Essays on Chicana/Latina Literature and Criticism

By Tey Diana Rebolledo

Publication Year: 2005

Although there have been substantial contributions to Chicana literature and criticism over the past few decades, Chicanas are still underrepresented and underappreciated in the mainstream literary world and virtually nonexistent in the canon. Writers like Sandra Cisneros, Ana Castillo, and Gloria Anzaldúa have managed to find larger audiences and critical respect, but there are legions of Chicana writers and artists who have been marginalized and ignored despite their talent. Even in Chicano anthologies, the focus has tended to be more on male writers. Chicanas have often found themselves without a real home in the academic world.
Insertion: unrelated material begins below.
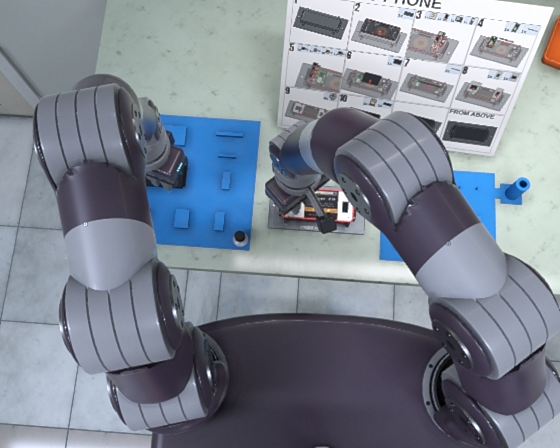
Tey Diana Rebolledo has been writing about Chicana/Latina identity, literature, discrimination, and feminism for more than two decades. In this collection of essays, she brings together both old and new works to give a state-of-the-moment look at the still largely unanswered questions raised by vigilant women of color throughout the last half of the twentieth century. An intimate introductory essay about Rebolledo's personal experiences as the daughter of a Mexican mother and a Peruvian father serves to lay the groundwork for the rest of the volume. The essays delve into the historical development of Chicana writing and its early narratives, the representation of Chicanas as seen on book covers, Chicana feminism, being a Chicana critic in the academy, Chicana art history, and Chicana creativity. Rebolledo encourages “guerrillera” warfare against academia in order to open up the literary canon to Chicana/Latina writers who deserve validation.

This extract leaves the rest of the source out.